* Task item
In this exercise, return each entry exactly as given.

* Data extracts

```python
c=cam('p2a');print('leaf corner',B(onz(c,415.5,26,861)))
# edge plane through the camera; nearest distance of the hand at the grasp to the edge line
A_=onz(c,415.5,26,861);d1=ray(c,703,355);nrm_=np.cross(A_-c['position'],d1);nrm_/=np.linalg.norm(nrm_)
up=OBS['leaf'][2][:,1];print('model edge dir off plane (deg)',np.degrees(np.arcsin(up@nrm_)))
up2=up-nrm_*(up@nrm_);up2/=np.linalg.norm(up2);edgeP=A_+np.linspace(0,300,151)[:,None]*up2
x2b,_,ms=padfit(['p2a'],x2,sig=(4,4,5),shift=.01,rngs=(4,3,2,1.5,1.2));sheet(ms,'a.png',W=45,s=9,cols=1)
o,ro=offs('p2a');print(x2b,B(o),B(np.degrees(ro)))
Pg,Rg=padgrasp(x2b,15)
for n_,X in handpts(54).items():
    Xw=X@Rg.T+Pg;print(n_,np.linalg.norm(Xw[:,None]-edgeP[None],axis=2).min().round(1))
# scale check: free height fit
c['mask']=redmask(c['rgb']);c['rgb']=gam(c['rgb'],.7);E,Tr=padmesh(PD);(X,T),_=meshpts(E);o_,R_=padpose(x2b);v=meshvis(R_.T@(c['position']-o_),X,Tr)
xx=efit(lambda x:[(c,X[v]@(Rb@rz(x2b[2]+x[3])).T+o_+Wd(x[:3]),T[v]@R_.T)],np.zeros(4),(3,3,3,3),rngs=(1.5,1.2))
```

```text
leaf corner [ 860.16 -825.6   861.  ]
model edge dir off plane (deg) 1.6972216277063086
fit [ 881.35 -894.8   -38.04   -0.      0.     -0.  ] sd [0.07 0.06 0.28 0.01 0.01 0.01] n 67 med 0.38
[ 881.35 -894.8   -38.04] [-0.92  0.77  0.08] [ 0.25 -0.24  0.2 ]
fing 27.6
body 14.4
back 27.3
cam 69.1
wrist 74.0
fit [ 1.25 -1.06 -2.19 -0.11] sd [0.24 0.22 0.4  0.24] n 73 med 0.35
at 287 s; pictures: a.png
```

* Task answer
```python
c=cam('p2a');print('leaf corner',B(onz(c,415.5,26,861)))
# edge plane through the camera; nearest distance of the hand at the grasp to the edge line
A_=onz(c,415.5,26,861);d1=ray(c,703,355);nrm_=np.cross(A_-c['position'],d1);nrm_/=np.linalg.norm(nrm_)
up=OBS['leaf'][2][:,1];print('model edge dir off plane (deg)',np.degrees(np.arcsin(up@nrm_)))
up2=up-nrm_*(up@nrm_);up2/=np.linalg.norm(up2);edgeP=A_+np.linspace(0,300,151)[:,None]*up2
x2b,_,ms=padfit(['p2a'],x2,sig=(4,4,5),shift=.01,rngs=(4,3,2,1.5,1.2));sheet(ms,'a.png',W=45,s=9,cols=1)
o,ro=offs('p2a');print(x2b,B(o),B(np.degrees(ro)))
Pg,Rg=padgrasp(x2b,15)
for n_,X in handpts(54).items():
    Xw=X@Rg.T+Pg;print(n_,np.linalg.norm(Xw[:,None]-edgeP[None],axis=2).min().round(1))
# scale check: free height fit
c['mask']=redmask(c['rgb']);c['rgb']=gam(c['rgb'],.7);E,Tr=padmesh(PD);(X,T),_=meshpts(E);o_,R_=padpose(x2b);v=meshvis(R_.T@(c['position']-o_),X,Tr)
xx=efit(lambda x:[(c,X[v]@(Rb@rz(x2b[2]+x[3])).T+o_+Wd(x[:3]),T[v]@R_.T)],np.zeros(4),(3,3,3,3),rngs=(1.5,1.2))
```

```text
leaf corner [ 860.16 -825.6   861.  ]
model edge dir off plane (deg) 1.6972216277063086
fit [ 881.35 -894.8   -38.04   -0.      0.     -0.  ] sd [0.07 0.06 0.28 0.01 0.01 0.01] n 67 med 0.38
[ 881.35 -894.8   -38.04] [-0.92  0.77  0.08] [ 0.25 -0.24  0.2 ]
fing 27.6
body 14.4
back 27.3
cam 69.1
wrist 74.0
fit [ 1.25 -1.06 -2.19 -0.11] sd [0.24 0.22 0.4  0.24] n 73 med 0.35
at 287 s; pictures: a.png
```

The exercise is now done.